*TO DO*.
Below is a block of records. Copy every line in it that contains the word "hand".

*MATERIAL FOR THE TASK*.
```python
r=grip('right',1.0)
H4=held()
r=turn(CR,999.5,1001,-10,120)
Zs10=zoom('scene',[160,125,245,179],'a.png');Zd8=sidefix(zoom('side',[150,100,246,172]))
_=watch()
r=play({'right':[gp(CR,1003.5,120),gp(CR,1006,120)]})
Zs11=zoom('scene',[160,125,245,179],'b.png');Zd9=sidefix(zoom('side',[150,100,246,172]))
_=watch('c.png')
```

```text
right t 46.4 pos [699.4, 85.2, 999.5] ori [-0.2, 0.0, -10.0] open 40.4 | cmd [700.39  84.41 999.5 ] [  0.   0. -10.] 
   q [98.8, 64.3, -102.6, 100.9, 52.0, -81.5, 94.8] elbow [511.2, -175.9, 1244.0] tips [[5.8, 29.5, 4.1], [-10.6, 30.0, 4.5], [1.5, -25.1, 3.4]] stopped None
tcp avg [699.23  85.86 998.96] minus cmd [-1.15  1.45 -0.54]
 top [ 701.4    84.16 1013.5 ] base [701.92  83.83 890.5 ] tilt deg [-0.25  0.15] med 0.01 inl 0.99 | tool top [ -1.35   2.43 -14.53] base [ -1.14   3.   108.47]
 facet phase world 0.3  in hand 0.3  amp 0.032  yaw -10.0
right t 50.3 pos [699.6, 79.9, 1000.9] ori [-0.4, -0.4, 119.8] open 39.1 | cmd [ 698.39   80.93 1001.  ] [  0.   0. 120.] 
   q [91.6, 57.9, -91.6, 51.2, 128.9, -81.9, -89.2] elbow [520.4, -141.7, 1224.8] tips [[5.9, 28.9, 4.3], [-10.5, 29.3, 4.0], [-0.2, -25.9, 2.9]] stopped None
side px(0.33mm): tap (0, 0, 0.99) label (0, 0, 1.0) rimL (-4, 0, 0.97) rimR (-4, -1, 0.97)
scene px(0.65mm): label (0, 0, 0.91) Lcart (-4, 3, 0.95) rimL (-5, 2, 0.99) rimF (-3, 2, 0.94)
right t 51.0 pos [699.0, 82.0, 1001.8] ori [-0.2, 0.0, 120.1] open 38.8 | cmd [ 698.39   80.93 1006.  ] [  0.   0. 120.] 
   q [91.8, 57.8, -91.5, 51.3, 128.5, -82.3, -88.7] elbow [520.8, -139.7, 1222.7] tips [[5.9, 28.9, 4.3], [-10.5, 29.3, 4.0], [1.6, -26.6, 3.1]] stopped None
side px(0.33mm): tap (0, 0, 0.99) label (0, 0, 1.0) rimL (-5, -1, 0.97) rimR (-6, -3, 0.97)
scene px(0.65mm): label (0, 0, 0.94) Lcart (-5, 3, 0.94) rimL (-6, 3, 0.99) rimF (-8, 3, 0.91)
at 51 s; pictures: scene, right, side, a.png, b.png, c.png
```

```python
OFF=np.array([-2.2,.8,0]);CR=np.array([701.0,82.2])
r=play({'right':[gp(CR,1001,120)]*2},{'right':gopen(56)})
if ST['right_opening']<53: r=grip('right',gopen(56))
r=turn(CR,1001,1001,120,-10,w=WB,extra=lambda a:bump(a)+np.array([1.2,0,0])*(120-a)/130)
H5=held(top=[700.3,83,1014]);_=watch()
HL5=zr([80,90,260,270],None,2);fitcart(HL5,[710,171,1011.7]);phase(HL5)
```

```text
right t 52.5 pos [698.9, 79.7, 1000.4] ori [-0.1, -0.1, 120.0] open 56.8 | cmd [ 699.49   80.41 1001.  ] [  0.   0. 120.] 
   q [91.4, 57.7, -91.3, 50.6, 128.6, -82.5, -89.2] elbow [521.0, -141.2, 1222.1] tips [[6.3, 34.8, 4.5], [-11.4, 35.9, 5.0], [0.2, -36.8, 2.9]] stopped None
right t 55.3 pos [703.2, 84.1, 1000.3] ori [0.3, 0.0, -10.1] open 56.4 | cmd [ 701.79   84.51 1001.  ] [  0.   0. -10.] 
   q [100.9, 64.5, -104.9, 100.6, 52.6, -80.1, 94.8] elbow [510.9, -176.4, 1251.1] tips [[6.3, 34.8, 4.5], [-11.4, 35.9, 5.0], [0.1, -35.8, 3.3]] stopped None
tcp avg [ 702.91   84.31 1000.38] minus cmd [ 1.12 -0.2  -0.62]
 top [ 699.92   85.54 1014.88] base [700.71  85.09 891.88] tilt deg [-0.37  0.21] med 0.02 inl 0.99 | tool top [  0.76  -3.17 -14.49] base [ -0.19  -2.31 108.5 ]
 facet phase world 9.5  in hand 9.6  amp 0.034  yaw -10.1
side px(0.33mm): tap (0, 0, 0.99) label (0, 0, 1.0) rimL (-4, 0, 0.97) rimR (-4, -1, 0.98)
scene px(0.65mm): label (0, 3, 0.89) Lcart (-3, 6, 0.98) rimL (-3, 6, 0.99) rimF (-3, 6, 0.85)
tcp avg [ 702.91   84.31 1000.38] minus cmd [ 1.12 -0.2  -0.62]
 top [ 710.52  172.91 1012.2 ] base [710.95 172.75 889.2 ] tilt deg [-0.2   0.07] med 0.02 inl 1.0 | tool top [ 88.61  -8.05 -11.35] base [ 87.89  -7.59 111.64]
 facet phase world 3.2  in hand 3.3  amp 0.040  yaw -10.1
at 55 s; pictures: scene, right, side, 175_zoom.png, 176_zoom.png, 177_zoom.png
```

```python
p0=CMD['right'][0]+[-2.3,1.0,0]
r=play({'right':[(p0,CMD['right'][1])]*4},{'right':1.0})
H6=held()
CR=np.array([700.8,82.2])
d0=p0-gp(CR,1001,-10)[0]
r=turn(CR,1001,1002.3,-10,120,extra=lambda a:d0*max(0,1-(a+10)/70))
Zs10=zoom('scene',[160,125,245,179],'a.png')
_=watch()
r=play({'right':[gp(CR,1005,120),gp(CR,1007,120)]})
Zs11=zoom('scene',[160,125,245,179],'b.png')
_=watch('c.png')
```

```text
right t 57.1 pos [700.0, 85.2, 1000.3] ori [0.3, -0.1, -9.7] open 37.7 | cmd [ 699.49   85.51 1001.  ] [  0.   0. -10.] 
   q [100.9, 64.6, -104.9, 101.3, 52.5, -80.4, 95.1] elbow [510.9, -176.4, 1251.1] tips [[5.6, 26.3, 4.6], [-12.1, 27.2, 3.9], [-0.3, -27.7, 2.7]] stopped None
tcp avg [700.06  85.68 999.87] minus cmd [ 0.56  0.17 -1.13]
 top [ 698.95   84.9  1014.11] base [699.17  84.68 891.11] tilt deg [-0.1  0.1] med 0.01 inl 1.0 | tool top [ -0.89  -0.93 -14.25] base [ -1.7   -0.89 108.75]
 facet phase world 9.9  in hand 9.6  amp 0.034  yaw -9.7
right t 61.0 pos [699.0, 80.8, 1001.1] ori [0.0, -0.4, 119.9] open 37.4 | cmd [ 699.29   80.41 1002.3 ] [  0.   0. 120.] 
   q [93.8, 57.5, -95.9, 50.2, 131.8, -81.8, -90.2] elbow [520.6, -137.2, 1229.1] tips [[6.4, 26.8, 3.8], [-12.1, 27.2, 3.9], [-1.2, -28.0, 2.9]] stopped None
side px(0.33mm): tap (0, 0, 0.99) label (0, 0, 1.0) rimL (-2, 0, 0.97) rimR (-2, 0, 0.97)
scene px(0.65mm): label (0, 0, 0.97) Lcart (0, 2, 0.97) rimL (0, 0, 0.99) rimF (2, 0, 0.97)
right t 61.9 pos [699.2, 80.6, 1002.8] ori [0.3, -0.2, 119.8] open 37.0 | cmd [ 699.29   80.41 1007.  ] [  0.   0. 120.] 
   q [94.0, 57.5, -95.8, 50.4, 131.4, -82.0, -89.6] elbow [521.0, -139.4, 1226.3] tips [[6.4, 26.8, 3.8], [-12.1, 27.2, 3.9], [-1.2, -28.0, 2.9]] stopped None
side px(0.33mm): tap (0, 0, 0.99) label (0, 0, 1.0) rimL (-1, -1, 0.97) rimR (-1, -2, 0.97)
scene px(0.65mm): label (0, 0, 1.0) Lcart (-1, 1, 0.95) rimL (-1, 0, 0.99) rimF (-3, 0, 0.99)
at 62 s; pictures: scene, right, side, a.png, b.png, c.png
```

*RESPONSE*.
 facet phase world 0.3  in hand 0.3  amp 0.032  yaw -10.0
 facet phase world 9.5  in hand 9.6  amp 0.034  yaw -10.1
 facet phase world 3.2  in hand 3.3  amp 0.040  yaw -10.1
 facet phase world 9.9  in hand 9.6  amp 0.034  yaw -9.7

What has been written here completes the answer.